12 Pa. Super. 66 | Pa. Super. Ct. | 1899
Opinion by
The plaintiffs alleged in tbeir statement of claim that they contracted with the defendant to convey to him a certain lot for which he promised to pay $5,000. As this allegation was not controverted in the affidavit of defense, we must assume that it expresses the whole agreement. The deed subsequently delivered was for the expressed consideration of $2,800, and by its terms the title was taken subject to a yearly ground rent of $132. Upon delivery of the deed the defendant paid $500 in cash, gave a mortgage for $2,300, and retained $2,200 of the purchase money on account of the ground rent above referred to, it being assumed by both parties that that was the exact amount required to extinguish the same. But it is undisputed that more than two years before this transaction the principal of this ground rent had been reduced to $2,000. This fact was not known to the defendant, and by inadvertence was overlooked by the plaintiffs, when the deed was delivered. As a consequence of'this mistake of fact, $200 of the purchase price of the land remains unpaid. This is not denied by the defendant, but his contention is that the plaintiffs’ remedy is not by action at law, but in a court of equity, and that all they can rightfully claim is an additional ground rent of $200. There would be plausibility in the latter contention if the defendant’s agreement had been to pay $2,800 for the land and assume payment of a ground rent of $2,200. But, as we have seen, this was not the contract. The defendant promised to pay $5,000 for the land, and when the parties met to carry out the contract elected to take the title subject to the existing charge, and to be relieved to that extent from payment directly to the plaintiffs.

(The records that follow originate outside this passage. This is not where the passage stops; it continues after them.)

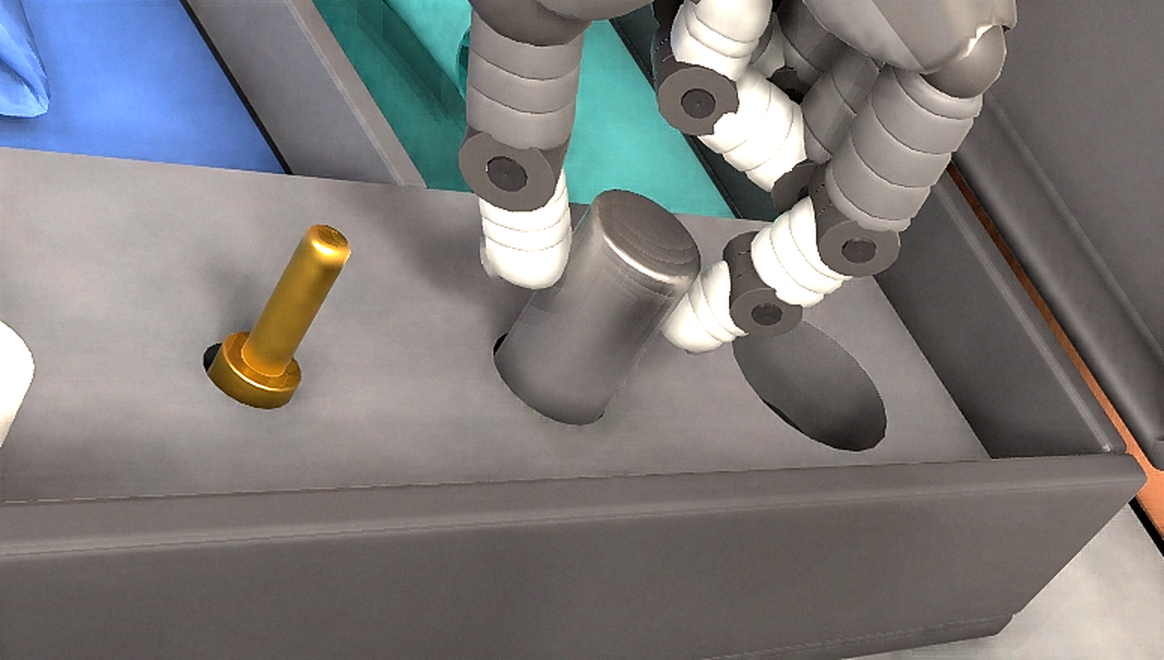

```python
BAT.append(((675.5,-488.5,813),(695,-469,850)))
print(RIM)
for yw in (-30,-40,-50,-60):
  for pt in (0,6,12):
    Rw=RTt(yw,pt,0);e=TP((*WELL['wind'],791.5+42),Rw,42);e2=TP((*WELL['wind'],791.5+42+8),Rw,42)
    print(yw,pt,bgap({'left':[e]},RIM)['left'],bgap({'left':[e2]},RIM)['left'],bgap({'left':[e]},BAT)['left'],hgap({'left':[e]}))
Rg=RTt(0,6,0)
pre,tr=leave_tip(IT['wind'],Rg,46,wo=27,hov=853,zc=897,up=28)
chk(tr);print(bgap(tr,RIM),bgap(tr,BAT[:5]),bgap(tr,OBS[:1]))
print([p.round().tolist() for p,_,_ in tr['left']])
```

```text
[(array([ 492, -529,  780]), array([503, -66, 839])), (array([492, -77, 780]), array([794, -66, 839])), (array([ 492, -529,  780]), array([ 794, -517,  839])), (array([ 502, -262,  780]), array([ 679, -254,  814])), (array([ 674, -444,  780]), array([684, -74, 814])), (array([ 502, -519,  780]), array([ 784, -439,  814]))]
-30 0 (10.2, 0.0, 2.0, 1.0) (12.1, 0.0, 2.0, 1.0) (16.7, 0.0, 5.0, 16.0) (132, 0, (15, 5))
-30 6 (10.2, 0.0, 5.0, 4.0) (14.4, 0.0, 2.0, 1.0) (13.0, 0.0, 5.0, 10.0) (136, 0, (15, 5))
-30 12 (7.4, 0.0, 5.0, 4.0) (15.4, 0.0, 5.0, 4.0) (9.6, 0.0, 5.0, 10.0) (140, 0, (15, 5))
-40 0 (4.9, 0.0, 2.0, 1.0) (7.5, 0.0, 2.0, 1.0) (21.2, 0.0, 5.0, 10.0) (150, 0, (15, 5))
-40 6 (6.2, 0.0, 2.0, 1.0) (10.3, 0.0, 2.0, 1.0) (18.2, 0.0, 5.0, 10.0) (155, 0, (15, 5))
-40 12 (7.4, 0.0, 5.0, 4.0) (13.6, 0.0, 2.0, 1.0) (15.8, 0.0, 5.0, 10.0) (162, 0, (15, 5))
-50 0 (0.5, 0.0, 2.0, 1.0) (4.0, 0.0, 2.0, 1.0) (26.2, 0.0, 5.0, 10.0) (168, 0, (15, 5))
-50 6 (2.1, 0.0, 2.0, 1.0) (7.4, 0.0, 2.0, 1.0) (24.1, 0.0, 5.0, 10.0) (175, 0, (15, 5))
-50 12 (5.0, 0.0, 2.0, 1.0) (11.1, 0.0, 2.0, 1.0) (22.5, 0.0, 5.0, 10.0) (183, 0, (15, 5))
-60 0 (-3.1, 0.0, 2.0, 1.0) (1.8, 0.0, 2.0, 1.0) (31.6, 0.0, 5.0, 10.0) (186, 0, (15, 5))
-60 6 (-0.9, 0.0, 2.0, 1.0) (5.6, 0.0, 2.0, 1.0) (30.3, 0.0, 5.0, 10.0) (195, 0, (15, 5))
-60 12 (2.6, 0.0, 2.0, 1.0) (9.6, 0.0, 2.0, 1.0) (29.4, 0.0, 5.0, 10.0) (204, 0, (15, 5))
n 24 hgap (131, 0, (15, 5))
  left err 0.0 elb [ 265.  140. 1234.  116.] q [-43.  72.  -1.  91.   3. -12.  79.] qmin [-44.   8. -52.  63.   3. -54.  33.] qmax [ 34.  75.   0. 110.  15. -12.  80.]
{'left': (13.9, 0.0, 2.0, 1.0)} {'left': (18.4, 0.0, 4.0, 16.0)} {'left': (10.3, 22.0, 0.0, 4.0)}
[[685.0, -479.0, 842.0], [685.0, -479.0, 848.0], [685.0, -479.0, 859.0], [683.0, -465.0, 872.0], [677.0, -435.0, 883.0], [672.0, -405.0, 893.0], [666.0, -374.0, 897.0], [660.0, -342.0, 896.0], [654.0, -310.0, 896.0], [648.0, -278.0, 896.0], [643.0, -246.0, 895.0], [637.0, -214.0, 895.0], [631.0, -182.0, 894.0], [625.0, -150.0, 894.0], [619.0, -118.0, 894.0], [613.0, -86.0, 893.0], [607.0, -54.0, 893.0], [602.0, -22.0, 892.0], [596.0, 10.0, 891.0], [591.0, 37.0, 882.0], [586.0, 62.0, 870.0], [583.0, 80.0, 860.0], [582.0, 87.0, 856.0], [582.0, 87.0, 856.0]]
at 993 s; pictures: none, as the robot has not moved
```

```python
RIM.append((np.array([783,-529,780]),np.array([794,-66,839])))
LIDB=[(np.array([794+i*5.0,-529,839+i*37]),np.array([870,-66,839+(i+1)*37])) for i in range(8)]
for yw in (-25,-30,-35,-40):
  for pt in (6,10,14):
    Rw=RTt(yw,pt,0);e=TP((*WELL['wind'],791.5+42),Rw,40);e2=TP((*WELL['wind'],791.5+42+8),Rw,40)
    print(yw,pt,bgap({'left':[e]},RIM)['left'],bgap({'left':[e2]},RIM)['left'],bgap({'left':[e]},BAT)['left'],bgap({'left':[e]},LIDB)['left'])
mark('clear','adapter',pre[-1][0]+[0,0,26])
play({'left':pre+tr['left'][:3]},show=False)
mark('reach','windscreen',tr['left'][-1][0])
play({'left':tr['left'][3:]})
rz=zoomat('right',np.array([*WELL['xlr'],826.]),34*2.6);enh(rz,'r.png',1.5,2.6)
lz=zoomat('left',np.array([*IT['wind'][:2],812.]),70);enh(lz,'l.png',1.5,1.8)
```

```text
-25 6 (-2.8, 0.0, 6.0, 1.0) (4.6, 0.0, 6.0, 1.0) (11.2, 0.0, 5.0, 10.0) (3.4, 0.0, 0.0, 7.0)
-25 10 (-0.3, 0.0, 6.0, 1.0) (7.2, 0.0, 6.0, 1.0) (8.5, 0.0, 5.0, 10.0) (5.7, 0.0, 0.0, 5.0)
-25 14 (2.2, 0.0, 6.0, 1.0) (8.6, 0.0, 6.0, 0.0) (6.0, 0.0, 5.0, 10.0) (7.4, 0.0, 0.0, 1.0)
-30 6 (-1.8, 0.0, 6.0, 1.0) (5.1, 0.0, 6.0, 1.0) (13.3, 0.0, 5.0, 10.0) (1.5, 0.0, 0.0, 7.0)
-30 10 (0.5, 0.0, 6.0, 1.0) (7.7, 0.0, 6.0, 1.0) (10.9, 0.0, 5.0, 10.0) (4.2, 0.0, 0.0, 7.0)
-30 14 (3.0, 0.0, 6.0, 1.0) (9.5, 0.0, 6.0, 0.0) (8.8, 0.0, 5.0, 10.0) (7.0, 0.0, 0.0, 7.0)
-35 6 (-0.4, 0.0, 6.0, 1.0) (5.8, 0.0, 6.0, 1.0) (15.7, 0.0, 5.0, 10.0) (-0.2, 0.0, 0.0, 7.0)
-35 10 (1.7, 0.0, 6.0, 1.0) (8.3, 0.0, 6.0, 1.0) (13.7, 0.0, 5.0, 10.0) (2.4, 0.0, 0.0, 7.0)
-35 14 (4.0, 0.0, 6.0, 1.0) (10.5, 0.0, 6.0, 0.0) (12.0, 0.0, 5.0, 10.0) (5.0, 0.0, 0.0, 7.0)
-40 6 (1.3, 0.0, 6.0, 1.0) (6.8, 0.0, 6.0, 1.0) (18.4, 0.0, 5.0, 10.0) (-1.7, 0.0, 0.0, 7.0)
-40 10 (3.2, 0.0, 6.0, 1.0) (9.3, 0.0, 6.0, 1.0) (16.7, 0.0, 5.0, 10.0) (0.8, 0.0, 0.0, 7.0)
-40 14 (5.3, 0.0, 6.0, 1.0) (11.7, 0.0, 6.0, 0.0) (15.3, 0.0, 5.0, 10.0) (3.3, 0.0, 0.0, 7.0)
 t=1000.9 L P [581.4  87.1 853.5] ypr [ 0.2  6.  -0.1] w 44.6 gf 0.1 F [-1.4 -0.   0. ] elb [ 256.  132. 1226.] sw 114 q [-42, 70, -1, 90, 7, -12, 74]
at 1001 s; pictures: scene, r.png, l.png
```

It is not distinctly alleged, nor is it fairly to be inferred from the clause in the deed, that the parties contemplated the creation of a new charge, or a release of the defendant from his obligation beyond the amount of the existing charge. But both parties being mistaken as to the sum required to extinguish it, and consequently as to the balance that the plaintiffs were entitled to receive, the money consideration as expressed in the deed was $200 less than the defendant promised and was legally bound to pay. The rule that a contract for the sale of land is superseded by or merged in the deed of conveyance, has no application in such a case. See Close v. Zell, 141 Pa. 390;
Judgment affirmed.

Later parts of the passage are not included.